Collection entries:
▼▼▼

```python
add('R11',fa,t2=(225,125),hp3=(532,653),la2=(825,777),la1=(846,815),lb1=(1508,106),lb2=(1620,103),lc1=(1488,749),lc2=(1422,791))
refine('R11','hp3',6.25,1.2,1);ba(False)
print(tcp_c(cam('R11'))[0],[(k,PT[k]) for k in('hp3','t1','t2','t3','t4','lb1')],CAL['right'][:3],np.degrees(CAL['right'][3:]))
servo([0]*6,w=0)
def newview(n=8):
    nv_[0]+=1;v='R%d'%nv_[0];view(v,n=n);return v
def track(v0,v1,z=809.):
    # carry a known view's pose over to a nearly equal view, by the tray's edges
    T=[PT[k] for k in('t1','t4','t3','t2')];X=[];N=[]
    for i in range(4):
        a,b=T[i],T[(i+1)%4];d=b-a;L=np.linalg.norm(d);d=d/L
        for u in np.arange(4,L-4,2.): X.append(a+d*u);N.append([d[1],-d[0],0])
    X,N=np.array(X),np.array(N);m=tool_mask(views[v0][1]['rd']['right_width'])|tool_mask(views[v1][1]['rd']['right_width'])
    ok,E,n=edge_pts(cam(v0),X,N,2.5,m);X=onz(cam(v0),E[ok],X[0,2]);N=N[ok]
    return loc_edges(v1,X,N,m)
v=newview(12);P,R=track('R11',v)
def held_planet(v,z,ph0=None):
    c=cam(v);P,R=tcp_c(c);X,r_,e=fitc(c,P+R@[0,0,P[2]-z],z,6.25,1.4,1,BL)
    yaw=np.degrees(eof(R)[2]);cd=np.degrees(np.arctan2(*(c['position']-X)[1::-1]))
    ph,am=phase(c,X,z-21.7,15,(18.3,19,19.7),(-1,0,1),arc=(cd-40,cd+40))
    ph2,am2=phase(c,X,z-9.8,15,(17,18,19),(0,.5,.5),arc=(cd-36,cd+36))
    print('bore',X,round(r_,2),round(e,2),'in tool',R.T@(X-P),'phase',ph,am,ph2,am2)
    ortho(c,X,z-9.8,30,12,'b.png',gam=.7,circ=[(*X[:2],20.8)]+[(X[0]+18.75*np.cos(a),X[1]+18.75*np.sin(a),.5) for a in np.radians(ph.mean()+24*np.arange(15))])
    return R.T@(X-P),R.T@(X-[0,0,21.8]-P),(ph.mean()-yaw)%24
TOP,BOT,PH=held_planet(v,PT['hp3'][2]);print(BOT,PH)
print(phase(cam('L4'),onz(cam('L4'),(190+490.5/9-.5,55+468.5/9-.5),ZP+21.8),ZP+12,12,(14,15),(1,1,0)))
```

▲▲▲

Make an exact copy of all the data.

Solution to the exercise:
```python
add('R11',fa,t2=(225,125),hp3=(532,653),la2=(825,777),la1=(846,815),lb1=(1508,106),lb2=(1620,103),lc1=(1488,749),lc2=(1422,791))
refine('R11','hp3',6.25,1.2,1);ba(False)
print(tcp_c(cam('R11'))[0],[(k,PT[k]) for k in('hp3','t1','t2','t3','t4','lb1')],CAL['right'][:3],np.degrees(CAL['right'][3:]))
servo([0]*6,w=0)
def newview(n=8):
    nv_[0]+=1;v='R%d'%nv_[0];view(v,n=n);return v
def track(v0,v1,z=809.):
    # carry a known view's pose over to a nearly equal view, by the tray's edges
    T=[PT[k] for k in('t1','t4','t3','t2')];X=[];N=[]
    for i in range(4):
        a,b=T[i],T[(i+1)%4];d=b-a;L=np.linalg.norm(d);d=d/L
        for u in np.arange(4,L-4,2.): X.append(a+d*u);N.append([d[1],-d[0],0])
    X,N=np.array(X),np.array(N);m=tool_mask(views[v0][1]['rd']['right_width'])|tool_mask(views[v1][1]['rd']['right_width'])
    ok,E,n=edge_pts(cam(v0),X,N,2.5,m);X=onz(cam(v0),E[ok],X[0,2]);N=N[ok]
    return loc_edges(v1,X,N,m)
v=newview(12);P,R=track('R11',v)
def held_planet(v,z,ph0=None):
    c=cam(v);P,R=tcp_c(c);X,r_,e=fitc(c,P+R@[0,0,P[2]-z],z,6.25,1.4,1,BL)
    yaw=np.degrees(eof(R)[2]);cd=np.degrees(np.arctan2(*(c['position']-X)[1::-1]))
    ph,am=phase(c,X,z-21.7,15,(18.3,19,19.7),(-1,0,1),arc=(cd-40,cd+40))
    ph2,am2=phase(c,X,z-9.8,15,(17,18,19),(0,.5,.5),arc=(cd-36,cd+36))
    print('bore',X,round(r_,2),round(e,2),'in tool',R.T@(X-P),'phase',ph,am,ph2,am2)
    ortho(c,X,z-9.8,30,12,'b.png',gam=.7,circ=[(*X[:2],20.8)]+[(X[0]+18.75*np.cos(a),X[1]+18.75*np.sin(a),.5) for a in np.radians(ph.mean()+24*np.arange(15))])
    return R.T@(X-P),R.T@(X-[0,0,21.8]-P),(ph.mean()-yaw)%24
TOP,BOT,PH=held_planet(v,PT['hp3'][2]);print(BOT,PH)
print(phase(cam('L4'),onz(cam('L4'),(190+490.5/9-.5,55+468.5/9-.5),ZP+21.8),ZP+12,12,(14,15),(1,1,0)))
```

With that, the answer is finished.